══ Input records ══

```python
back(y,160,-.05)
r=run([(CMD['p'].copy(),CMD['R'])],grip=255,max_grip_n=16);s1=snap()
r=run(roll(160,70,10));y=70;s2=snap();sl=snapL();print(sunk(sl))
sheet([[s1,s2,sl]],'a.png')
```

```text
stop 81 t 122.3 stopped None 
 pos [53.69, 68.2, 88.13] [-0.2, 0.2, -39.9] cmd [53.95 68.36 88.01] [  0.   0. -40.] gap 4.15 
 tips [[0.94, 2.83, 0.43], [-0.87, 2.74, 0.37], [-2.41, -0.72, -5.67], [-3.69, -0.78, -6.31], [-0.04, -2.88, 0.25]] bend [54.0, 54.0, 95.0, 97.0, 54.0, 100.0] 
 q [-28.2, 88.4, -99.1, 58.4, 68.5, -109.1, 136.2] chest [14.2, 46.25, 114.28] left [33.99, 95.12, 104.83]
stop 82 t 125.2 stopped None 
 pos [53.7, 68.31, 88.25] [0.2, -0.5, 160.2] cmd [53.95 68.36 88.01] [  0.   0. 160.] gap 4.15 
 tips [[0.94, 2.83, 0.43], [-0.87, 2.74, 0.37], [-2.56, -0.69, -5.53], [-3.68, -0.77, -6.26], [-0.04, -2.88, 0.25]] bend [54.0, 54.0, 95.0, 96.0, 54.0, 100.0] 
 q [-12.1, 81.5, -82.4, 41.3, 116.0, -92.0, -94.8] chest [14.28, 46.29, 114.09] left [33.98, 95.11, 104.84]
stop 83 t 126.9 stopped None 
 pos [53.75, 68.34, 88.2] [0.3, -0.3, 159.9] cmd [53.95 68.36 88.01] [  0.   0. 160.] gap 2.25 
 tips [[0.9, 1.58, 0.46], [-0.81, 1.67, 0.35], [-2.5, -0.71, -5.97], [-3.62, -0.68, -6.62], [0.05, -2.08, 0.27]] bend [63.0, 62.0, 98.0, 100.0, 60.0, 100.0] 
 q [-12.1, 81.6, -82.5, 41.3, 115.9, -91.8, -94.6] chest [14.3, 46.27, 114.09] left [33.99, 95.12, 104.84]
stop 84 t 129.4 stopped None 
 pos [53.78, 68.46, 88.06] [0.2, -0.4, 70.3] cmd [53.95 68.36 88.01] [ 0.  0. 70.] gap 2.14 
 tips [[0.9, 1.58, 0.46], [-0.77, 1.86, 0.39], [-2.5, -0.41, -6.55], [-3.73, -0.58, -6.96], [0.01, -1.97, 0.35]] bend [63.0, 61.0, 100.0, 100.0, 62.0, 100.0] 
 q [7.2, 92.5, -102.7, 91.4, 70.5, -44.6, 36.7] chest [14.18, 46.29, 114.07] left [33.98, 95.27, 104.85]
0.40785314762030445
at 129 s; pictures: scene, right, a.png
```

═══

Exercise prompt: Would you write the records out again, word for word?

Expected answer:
```python
back(y,160,-.05)
r=run([(CMD['p'].copy(),CMD['R'])],grip=255,max_grip_n=16);s1=snap()
r=run(roll(160,70,10));y=70;s2=snap();sl=snapL();print(sunk(sl))
sheet([[s1,s2,sl]],'a.png')
```

```text
stop 81 t 122.3 stopped None 
 pos [53.69, 68.2, 88.13] [-0.2, 0.2, -39.9] cmd [53.95 68.36 88.01] [  0.   0. -40.] gap 4.15 
 tips [[0.94, 2.83, 0.43], [-0.87, 2.74, 0.37], [-2.41, -0.72, -5.67], [-3.69, -0.78, -6.31], [-0.04, -2.88, 0.25]] bend [54.0, 54.0, 95.0, 97.0, 54.0, 100.0] 
 q [-28.2, 88.4, -99.1, 58.4, 68.5, -109.1, 136.2] chest [14.2, 46.25, 114.28] left [33.99, 95.12, 104.83]
stop 82 t 125.2 stopped None 
 pos [53.7, 68.31, 88.25] [0.2, -0.5, 160.2] cmd [53.95 68.36 88.01] [  0.   0. 160.] gap 4.15 
 tips [[0.94, 2.83, 0.43], [-0.87, 2.74, 0.37], [-2.56, -0.69, -5.53], [-3.68, -0.77, -6.26], [-0.04, -2.88, 0.25]] bend [54.0, 54.0, 95.0, 96.0, 54.0, 100.0] 
 q [-12.1, 81.5, -82.4, 41.3, 116.0, -92.0, -94.8] chest [14.28, 46.29, 114.09] left [33.98, 95.11, 104.84]
stop 83 t 126.9 stopped None 
 pos [53.75, 68.34, 88.2] [0.3, -0.3, 159.9] cmd [53.95 68.36 88.01] [  0.   0. 160.] gap 2.25 
 tips [[0.9, 1.58, 0.46], [-0.81, 1.67, 0.35], [-2.5, -0.71, -5.97], [-3.62, -0.68, -6.62], [0.05, -2.08, 0.27]] bend [63.0, 62.0, 98.0, 100.0, 60.0, 100.0] 
 q [-12.1, 81.6, -82.5, 41.3, 115.9, -91.8, -94.6] chest [14.3, 46.27, 114.09] left [33.99, 95.12, 104.84]
stop 84 t 129.4 stopped None 
 pos [53.78, 68.46, 88.06] [0.2, -0.4, 70.3] cmd [53.95 68.36 88.01] [ 0.  0. 70.] gap 2.14 
 tips [[0.9, 1.58, 0.46], [-0.77, 1.86, 0.39], [-2.5, -0.41, -6.55], [-3.73, -0.58, -6.96], [0.01, -1.97, 0.35]] bend [63.0, 61.0, 100.0, 100.0, 62.0, 100.0] 
 q [7.2, 92.5, -102.7, 91.4, 70.5, -44.6, 36.7] chest [14.18, 46.29, 114.07] left [33.98, 95.27, 104.85]
0.40785314762030445
at 129 s; pictures: scene, right, a.png
```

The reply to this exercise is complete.